Cependant il ne faut pas disconvenir que le Cortone n’ait fait un assez grand nombre de Tableaux de grandeurs médiocres qui sont d’une beauté considerable. On en voit dans des Eglises de Rome, & en plusieurs endroits d’Italie. Il y en a de sa plus forte maniere dans le cabinet du Roy, dans celuy du Chevalier de Lorraine, & dans la Galerie de l’Hostel de la Vrilliere.

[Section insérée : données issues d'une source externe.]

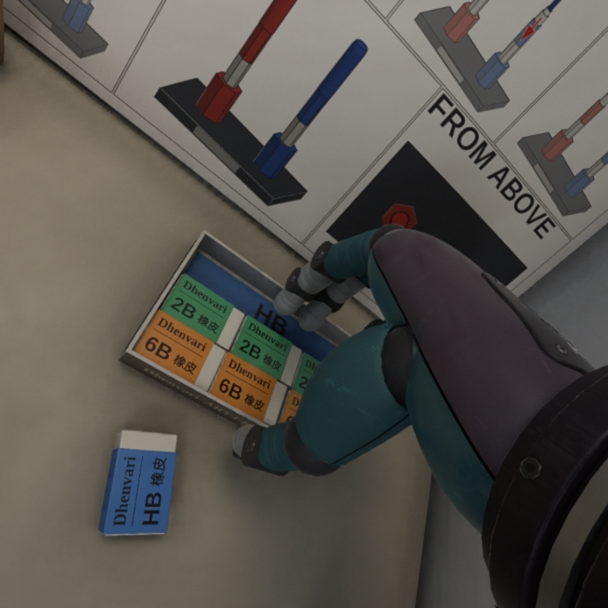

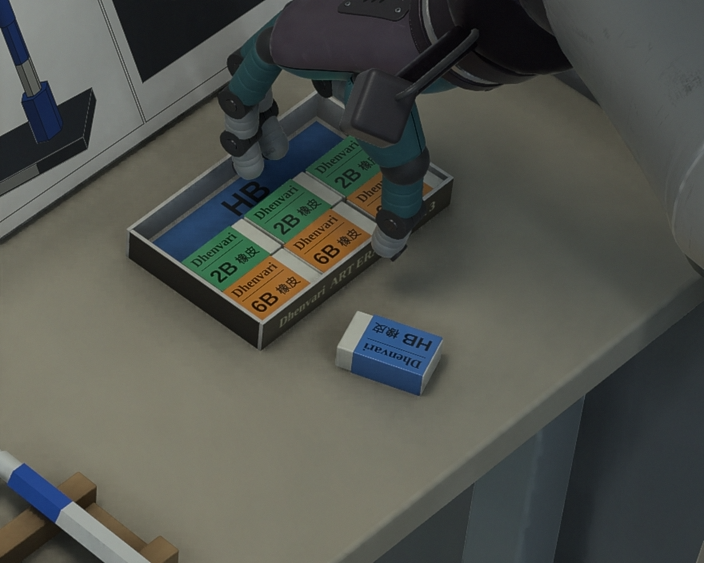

Depuis qu’il fut arrivé à Rome il ne vescut que sept ans, & presque toûjours malade de la goute, dont il mourut le 22. May 1669. Il fut enterré dans l’Eglise de Saint Luc, qui n’estoit anciennement dediée qu’à Sainte Martine. Mais en 1588. le Pape Sixte V. l’ayant accordée à la compagnie des Peintres, elle fut encore dediée à Saint Luc leur Patron sous le Pontificat d’Urbain VIII. Comme elle estoit en fort mauvais estat, à cause de son antiquité, quoy-qu’on l’eust réparée plusieurs fois, les Cardinaux Barberin la firent rebastir dés les fondemens ; ce qui fut executé sur les desseins de Pietre de Cortone, qui contribua non seulement par sa conduite & par son travail, mais aussi par ses liberalitez à la dépense du bastiment de cette Eglise, & à parer l’Autel de riches ornemens.

La vertu & le merite de ce Peintre luy aquirent durant sa vie l’estime & l’amitié de tout le monde. Ce fut aprés qu’il eût achevé le Portail de l’Eglise de Nostre Dame de la Paix que le Pape Alexandre VII. l’honora de l’Ordre de Chevalier de l’Esperon d’or qu’il receût de la main du Cardinal Sacchetti son ancien protecteur. Pour marque de sa reconnoissance il fit present au Pape de deux Tableaux, l’un d’un Ange Gardien, & l’autre d’un Saint Michel ; & le Pape luy donna une chaine d’or avec la Croix de Chevalier.

Le Cortone estoit bien fait de corps, la taille grande, l’esprit vif, la memoire heureuse, ouvert, & agreable dans ses discours, prompt & facile au travail qu’il entreprenoit avec joye sitost que la goute luy donnoit du relache, mais dont sur la fin de ses jours il fut tellement accablé, qu’il avoit mesme de la peine à parler.